There is not a single moment in the eight-episode of Taboo when the sun shines through the overcast sky to lend the series some bright colours.
With its prevailing washed-out tone – where a red outfit seems out of place – Taboo prepares you for its bleak world from the get-go, which aptly begins with a funeral.
But instead of turning the audience away with its cheerless disposition, Taboo achieves the opposite.
We are drawn to see where it’s all headed with every new turn in the story, with hardly a misstep, especially performance-wise.
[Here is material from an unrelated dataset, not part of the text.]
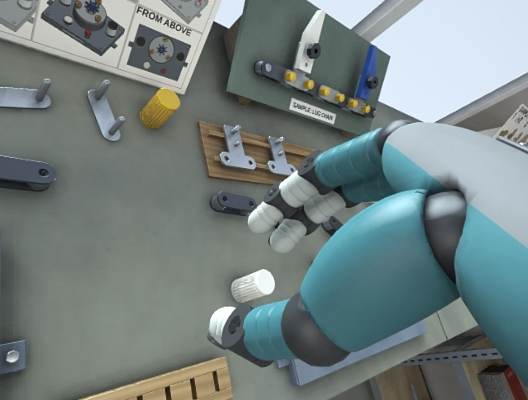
Its few faults lie in the fact that the audience is left in the dark about what exactly is happening. You can say the series is not forthcoming with information.
It also doesn’t help that there are countless English accents (or mumblings) featured, with many words often lost on our ears.
Set in early 19th century London, Taboo kicks off with the return of James Keziah Delaney (Tom Hardy) previously believed to be dead in Africa. “The ghost” (also known as the devil Delaney) comes home just as his father is buried.
He stands to inherit his father’s shipping business and properties, as well as his debts. James’ timing, needless to say, is just awful, as his presence complicates things in the worst ways for a whole lot of people.
One of those properties is Nootka Sound – a real place on Vancouver Island in North America. Both the United States and Britain have been coveting this piece of land as it offers a direct trade route to China.
On the British side, James manages to upset the crown and the leading shipping establishment, East India Company. Well, too bad for all involved, because James is not a man to be trifled with. Also, he has his own plans for Nootka Sound.
So, every dirty tactic company man Stuart Strange (Jonathan Pryce) and Prince Regent’s advisor Solomon Coop (Jason Watkins) come up with separately is out-manoeuvred by James – even if it means getting stabbed or getting hit on the head. The scene in which this happens is just shocking.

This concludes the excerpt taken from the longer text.